My first experiences in the library in which I will be working for the next several months have been characterized by a sort of noetic ecstacy (neurochemically very different, I think, from the experience of the flashing red light). I am permitted to go in after hours, and to browse the stacks entirely by myself. In large part, perhaps, because the building is a stunning example of sleek, midcentury-modern architecture, I am easily put in mind of the supercomputers that were, around the same time and not so far away, being constructed by IBM. When I browse the stacks, it is as if I am somehow going inside the Internet, or the thing that would eventually be distilled into the Internet, but that used to be an expansive physical enviroment, filled with information in heavy chunks, books, which one could grab, open, and read, rather than search, click, and skim.

More here.

Posted by Abbas Raza at 08:25 AM | Permalink

Comments

Television brought no good at all; it was not a Shiva, destroying and giving at once. It was just Satan (not Milton's subtle Satan, but just your average pastor's wholly and unambiguously bad Satan), and it only began yielding up something valuable when we were at long last able to start picking it apart, mashing it up, and turning it inside out, on our own terms, with the help of the new media.

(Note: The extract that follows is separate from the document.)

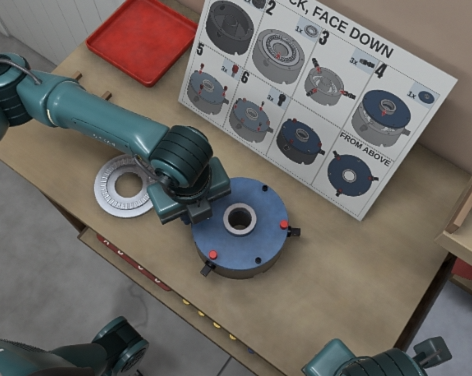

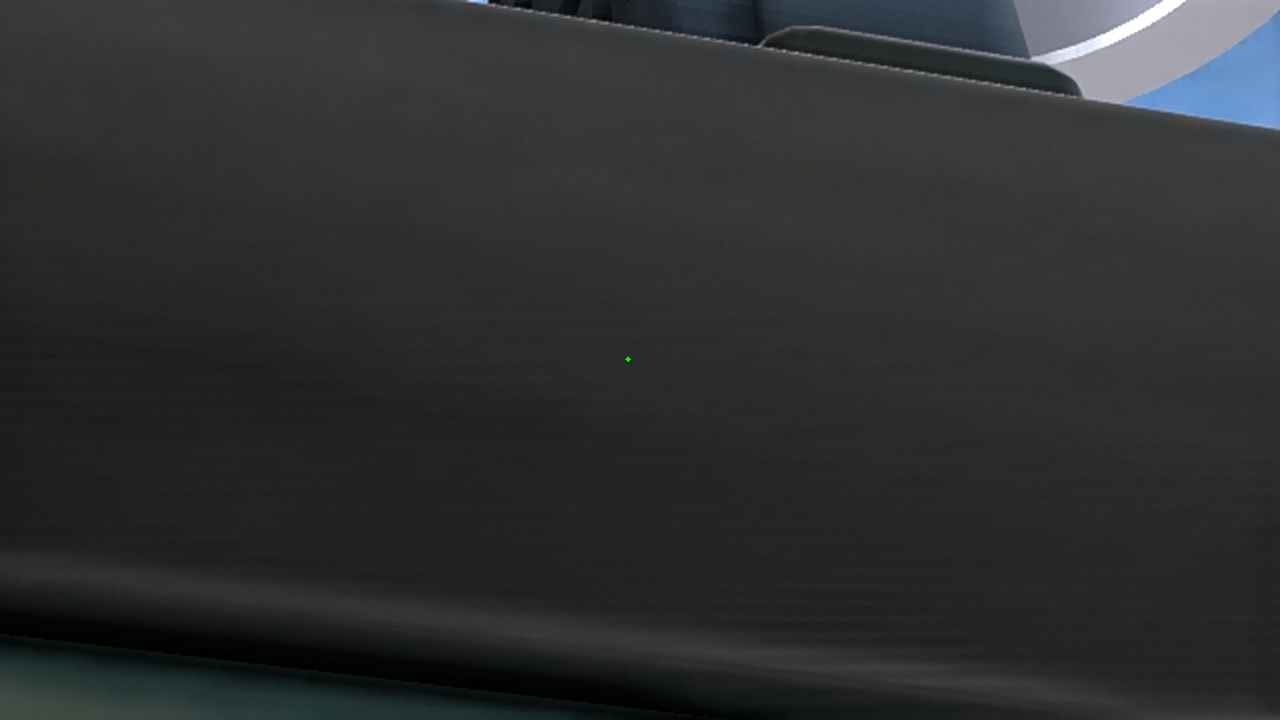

Old-fashioned TV programming delivered over the TV network (cable or over-the-air) required the viewer's perfect attention at exactly the right time, every distraction caused an irreplaceable drop of "message" transmission. TV delivered over an internet connection gives the viewer the same control over the pace of content delivery as a book -- the viewer can stop and start, replay, etc. Essentially, TV over ip delivers a superior viewer experience, the bandwidth of audio/video with user pace control. For a significant subset of "message" TV over ip can make for a better experience than just plain old text over ip.

Posted by: black dog barking | Jan 9, 2011 12:32:22 PM

Justin, I read books for hours every day, so I relate. Also, you're writing one, so it's prudent not to lose your grip, just yet, on how superb it is to read a book. I certainly hope to keep that notion front and center at least until I have read yours.

But what's this about posting, and commenting on a post, being "asymmetrical" activities? If you comment, does that somehow make you subordinate? Not more than responding to something you hear in conversation is subordinate in that you did not, yourself, introduce the idea, and are therefore forced into reactive mode. Many comments completely pass over the post, too -- as a mere pretext for saying what one would have said anyway. Almost any lengthy 3QD thread attests to this. If it was a joke, it was funny. If it wasn't, please elaborate! You'd be commenting on your own post, so there would be no pesky sodomite/catamite dynamic to worry about...

Posted by: Elatia Harris | Jan 9, 2011 12:59:28 PM

For me, Facebook's power lies in it's ability to act as a multimedia clearinghouse for content. From the personal to the global. Especially among people who I probably have a relationship with outside the internet. Thus, I'm challenged to select material for posting that I think is more likely to get a response from those people. Of course that selective process can go any number of ways. But the accrual of those choices affords an opportunity for reflection on that process over time that I don't think has a direct analog previous to the internet. And though this tool like any other is open for more abusive or more contructive tasks, I think a moderate celebration of the particular nature of those more constructive applications can be defended.

Yet, that defense is probably no more than a defense of the interactive nature of the internet. An interaction that cuts across time and space in a new way, with Facebook as the most recent realization of that interaction.

Books, however, as you've pointed out, remain the most potent source of learning. And the template from which the most robust sources on the net are constructed. I guess the informational density of the written word remains unparalleled.